A cimeira da NATO e as suas complexidades

Opinião

Agora, com a Cimeira da NATO deste ano concluída, qual é a palavra que resume o que aconteceu? Sucesso? Coerência? Unidade? Pujança, no sentido de projeção de força? Ou, tendo em conta o que de facto é prioritário – a questão da Ucrânia -, foi um exercício absurdo, como disse o presidente Zelensky, num momento de frustração? No final, Zelensky acabaria por reconhecer que o encontro não poderia ser classificado assim. As promessas de ajuda ao seu país foram abundantes e incluíram um pacote especial, anunciado pelos países do G7. É essa a ajuda que a Ucrânia precisa com urgência, com o G7 e os outros aliados a passarem rapidamente das promessas aos factos. Mas deve notar-se que o estilo da redação dos compromissos mostra que se trata de um conflito que está para durar. Não acredito na possibilidade de uma mediação nos tempos mais próximos. As chances de uma nova realidade política em Moscovo também parecem incertas, embora existam.
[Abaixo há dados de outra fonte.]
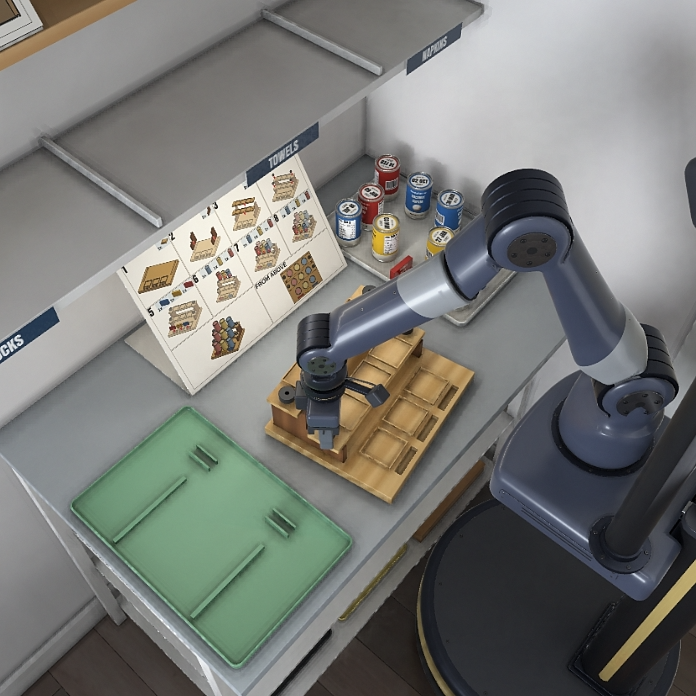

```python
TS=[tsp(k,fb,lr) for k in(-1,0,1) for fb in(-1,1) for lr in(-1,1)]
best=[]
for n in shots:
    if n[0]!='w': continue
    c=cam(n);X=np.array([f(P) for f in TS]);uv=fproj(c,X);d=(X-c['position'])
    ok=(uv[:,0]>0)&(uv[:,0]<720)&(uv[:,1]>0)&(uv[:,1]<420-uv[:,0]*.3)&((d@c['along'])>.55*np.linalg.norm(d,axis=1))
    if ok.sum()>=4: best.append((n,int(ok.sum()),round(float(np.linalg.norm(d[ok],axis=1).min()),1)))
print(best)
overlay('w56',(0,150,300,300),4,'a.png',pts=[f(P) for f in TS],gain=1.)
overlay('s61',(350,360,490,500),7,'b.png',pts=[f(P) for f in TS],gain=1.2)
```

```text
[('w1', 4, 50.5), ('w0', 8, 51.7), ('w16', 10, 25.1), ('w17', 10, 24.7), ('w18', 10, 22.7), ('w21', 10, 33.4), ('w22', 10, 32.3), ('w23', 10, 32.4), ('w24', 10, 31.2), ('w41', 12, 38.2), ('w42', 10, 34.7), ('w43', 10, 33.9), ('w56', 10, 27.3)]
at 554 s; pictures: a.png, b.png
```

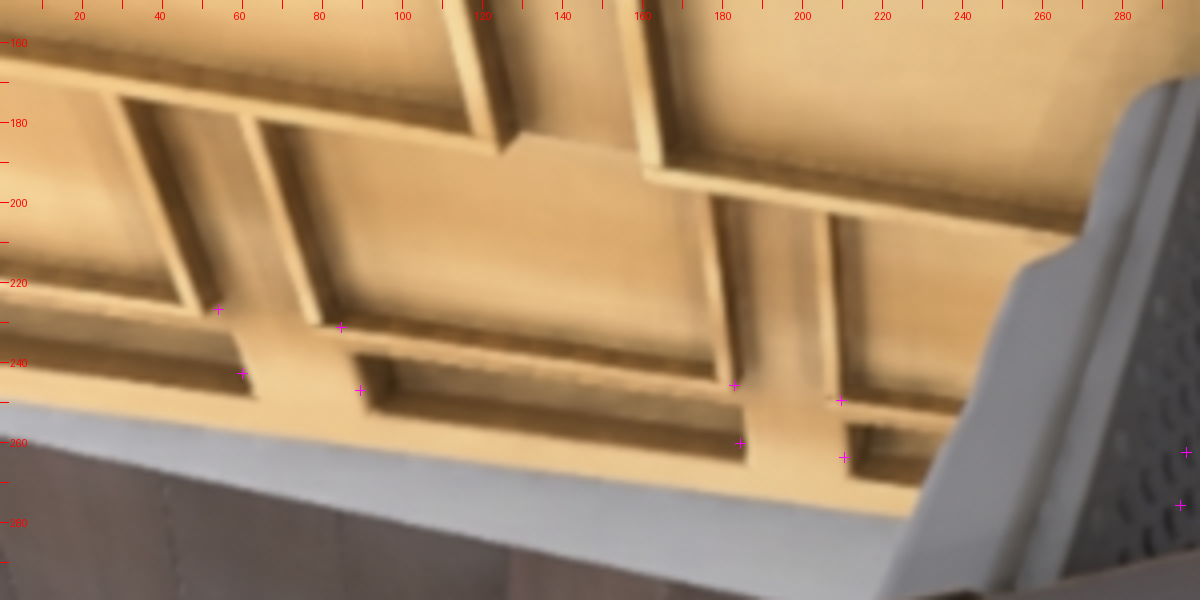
Quanto à cimeira, acentuaria a palavra complexidade. Foi uma reunião com questões muito sérias em cima da mesa. O contexto geopolítico em que nos encontramos é intricado e perigoso. Não há uma resposta simples perante um cenário desses. A principal ameaça provém do Kremlin, que olha erradamente para a defesa militar europeia como um arranjo institucional ofensivo e de controlo da Europa pelos Estados Unidos. E considera a Ucrânia como o passo decisivo nesse processo de controlo, caso o país seja admitido como membro desse acordo que é a NATO. Os dirigentes russos, e em particular Vladimir Putin, não querem entender que a NATO existe por razões de medo. Dito claramente, porque os países europeus veem a Rússia como um potencial agressor, dirigido por uma elite política inspirada em ideias do passado, quando as relações de força contavam mais do que as de cooperação.
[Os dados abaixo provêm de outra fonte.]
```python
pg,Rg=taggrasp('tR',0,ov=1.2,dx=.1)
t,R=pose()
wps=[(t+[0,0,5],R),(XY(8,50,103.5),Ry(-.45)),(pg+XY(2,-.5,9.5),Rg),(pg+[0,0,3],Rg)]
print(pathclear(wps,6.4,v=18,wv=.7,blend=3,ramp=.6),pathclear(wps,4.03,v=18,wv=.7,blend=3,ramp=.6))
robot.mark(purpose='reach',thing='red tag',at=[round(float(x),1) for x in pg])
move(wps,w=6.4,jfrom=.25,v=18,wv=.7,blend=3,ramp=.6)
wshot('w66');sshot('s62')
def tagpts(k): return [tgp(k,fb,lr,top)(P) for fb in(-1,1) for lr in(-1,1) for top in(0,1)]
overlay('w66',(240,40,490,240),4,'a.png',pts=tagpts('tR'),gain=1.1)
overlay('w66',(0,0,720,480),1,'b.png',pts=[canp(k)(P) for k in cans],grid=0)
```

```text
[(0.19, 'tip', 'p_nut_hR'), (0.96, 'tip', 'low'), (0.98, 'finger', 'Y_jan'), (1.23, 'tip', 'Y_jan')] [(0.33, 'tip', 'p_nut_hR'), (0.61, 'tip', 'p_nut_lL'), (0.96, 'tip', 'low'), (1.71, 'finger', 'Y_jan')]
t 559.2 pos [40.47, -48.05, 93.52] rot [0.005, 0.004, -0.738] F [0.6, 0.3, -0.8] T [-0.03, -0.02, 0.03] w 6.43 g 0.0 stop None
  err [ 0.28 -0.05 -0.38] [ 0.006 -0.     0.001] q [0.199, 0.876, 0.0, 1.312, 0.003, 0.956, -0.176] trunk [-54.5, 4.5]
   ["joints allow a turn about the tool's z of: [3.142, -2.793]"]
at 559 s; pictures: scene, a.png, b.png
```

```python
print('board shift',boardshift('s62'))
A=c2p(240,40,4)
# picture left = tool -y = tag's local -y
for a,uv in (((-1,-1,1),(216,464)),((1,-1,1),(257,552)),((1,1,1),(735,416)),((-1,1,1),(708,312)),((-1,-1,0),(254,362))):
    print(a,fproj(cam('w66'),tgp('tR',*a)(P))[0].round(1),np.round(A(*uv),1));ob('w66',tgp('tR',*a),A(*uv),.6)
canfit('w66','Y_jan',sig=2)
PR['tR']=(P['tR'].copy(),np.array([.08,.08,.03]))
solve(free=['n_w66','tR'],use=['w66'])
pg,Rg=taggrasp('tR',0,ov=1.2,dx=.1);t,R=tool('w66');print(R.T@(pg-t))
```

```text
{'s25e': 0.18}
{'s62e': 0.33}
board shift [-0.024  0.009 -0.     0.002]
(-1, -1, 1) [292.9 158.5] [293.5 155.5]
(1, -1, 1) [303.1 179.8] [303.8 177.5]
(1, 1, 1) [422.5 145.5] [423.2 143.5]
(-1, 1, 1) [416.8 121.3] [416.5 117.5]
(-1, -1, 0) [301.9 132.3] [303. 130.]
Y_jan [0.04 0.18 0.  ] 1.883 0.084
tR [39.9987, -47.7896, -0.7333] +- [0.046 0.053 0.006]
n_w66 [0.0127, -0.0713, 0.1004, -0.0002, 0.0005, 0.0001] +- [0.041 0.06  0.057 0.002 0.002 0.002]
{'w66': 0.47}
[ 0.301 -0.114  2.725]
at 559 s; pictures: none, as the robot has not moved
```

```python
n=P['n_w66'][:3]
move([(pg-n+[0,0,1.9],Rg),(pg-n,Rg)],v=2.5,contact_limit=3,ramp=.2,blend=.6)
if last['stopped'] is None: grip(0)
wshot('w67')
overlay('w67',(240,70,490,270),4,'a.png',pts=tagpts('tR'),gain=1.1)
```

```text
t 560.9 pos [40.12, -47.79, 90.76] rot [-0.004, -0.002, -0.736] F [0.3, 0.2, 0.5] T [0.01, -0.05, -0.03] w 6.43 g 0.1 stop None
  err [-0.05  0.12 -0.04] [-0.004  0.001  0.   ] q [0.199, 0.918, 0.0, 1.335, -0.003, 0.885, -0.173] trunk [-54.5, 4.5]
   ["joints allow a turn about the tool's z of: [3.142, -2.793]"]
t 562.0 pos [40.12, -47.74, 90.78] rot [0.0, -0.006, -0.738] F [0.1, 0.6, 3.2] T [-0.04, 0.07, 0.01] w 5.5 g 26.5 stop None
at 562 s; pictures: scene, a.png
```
Apesar da complexidade, considero que foi uma reunião positiva. E não apenas no que respeita à unidade de ação à volta da Ucrânia. A questão sueca evoluiu no bom sentido. Ainda não está inteiramente resolvida, pois necessita da ratificação pelo Parlamento turco. E com Erdogan, até ao lavar dos cestos ainda é vindima. Porém, ele deverá conseguir o que lhe foi prometido – os aviões americanos F-16, a facilitação dos vistos de entrada na UE para os cidadãos turcos e certas vantagens aduaneiras para as exportações do seu país. Nada disto diz respeito à adesão da Turquia à UE, que não está de modo algum no horizonte de vários países europeus, mas será suficiente para fazer mexer a candidatura sueca em Ancara.
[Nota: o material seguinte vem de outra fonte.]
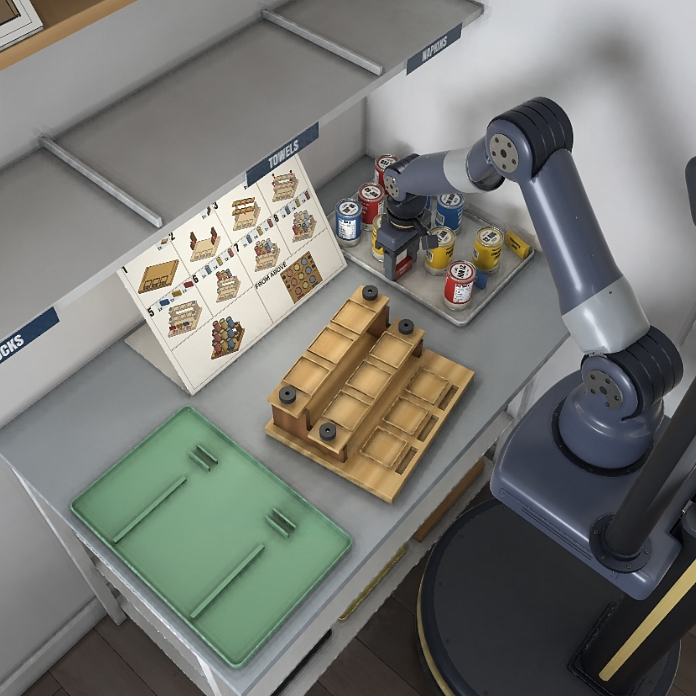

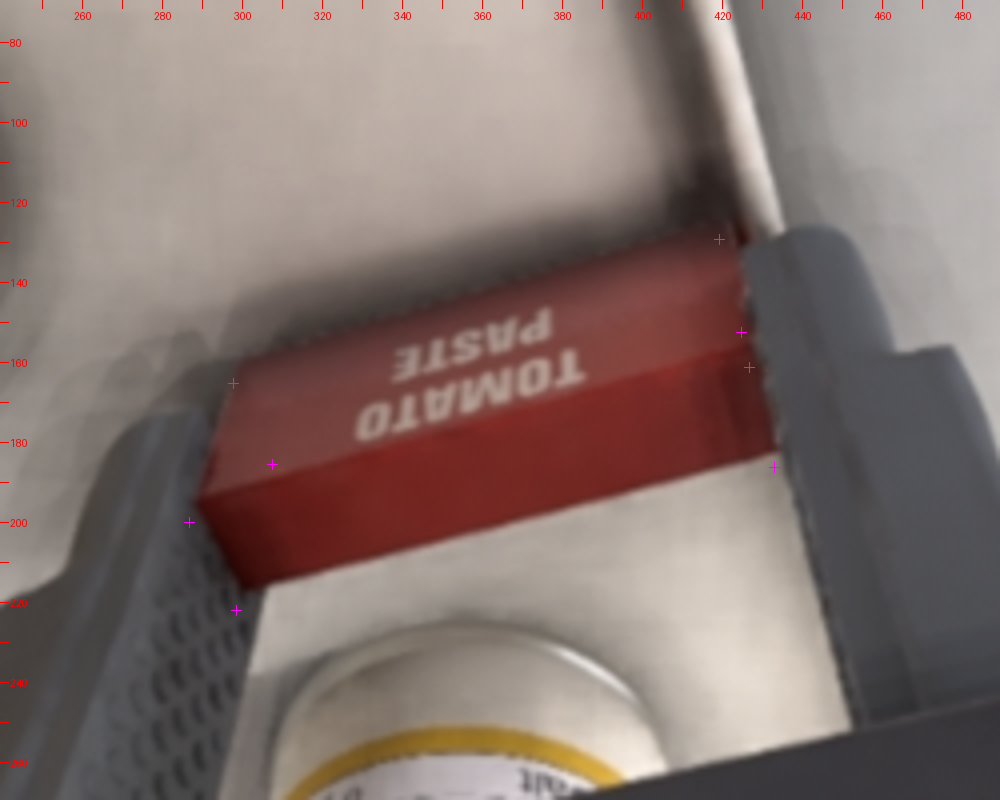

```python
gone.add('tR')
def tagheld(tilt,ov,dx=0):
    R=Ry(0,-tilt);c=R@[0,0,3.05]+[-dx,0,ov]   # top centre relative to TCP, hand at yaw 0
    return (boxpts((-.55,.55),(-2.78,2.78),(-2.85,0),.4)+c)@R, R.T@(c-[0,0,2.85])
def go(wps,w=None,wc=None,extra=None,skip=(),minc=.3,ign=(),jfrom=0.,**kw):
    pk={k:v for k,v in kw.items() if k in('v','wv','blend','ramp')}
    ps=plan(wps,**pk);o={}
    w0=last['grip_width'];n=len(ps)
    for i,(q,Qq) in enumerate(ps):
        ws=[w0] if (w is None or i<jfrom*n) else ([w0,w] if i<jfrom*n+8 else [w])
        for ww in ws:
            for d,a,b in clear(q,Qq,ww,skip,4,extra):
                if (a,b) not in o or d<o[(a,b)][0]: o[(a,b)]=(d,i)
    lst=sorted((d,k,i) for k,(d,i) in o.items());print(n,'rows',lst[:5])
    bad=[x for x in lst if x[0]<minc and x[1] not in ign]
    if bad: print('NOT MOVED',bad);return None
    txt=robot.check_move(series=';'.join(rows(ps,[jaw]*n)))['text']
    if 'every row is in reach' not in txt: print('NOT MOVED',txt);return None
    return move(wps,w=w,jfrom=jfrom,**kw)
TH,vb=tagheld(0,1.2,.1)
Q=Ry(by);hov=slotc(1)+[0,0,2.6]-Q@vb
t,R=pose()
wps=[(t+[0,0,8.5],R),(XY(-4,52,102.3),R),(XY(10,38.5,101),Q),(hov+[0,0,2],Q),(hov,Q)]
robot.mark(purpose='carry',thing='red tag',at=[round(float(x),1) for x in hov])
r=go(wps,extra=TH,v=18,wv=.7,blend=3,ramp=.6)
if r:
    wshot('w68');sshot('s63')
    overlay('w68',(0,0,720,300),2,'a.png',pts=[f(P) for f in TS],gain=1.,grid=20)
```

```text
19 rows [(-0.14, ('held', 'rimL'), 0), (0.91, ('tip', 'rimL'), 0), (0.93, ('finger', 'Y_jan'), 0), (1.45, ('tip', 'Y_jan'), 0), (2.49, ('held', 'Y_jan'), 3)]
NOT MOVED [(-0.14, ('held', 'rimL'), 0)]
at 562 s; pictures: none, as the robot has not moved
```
Também acho bem que não se tenha aprovado a abertura de um escritório de representação da NATO em Tóquio, como já fora precipitadamente anunciado por Jens Stoltenberg. A organização deve manter o seu objetivo fundador – a defesa da Europa das liberdades e dos Direitos Humanos. Os Estados europeus devem focar-se na proteção do seu espaço geopolítico e, se necessário, no apoio aos países vizinhos. A ideia de uma NATO Global está fora dos meios que temos disponíveis e dos nossos interesses estratégicos em matéria de defesa. O Extremo Oriente é uma preocupação que nos é longínqua. É, na verdade, uma inquietação central para os EUA, por razões que lhes são próprias. Os aliados de que os americanos precisam devem ser Estados dessa região.

Nesta mesma linha de ideias, uma das conclusões que se deve tirar da cimeira é que a Europa precisa de reequilibrar a Aliança. Os EUA continuam a ser determinantes dentro da NATO. Têm 70% da capacidade militar existente e meios que não estão disponíveis no seio das Forças Armadas europeias. A dependência da Europa em relação aos Estados Unidos, uma dependência com várias facetas, desequilibra a organização. Se no futuro os EUA decidissem retirar-se da NATO, mesmo parcialmente que fosse, os europeus ficariam numa situação de grande vulnerabilidade. Por isso, quando se fala da Europa da Defesa não se está a tentar promover uma alternativa à NATO. Estamos, sim, a sublinhar que é fundamental criar as condições militares necessárias, no interior da Aliança, que permitam continuar a garantir a soberania, a liberdade, os valores e os Direitos Humanos na nossa parte da Europa. Isto, independentemente de quem estiver no poder em Washington.

 

 

Victor Ângelo

Conselheiro em Segurança Internacional.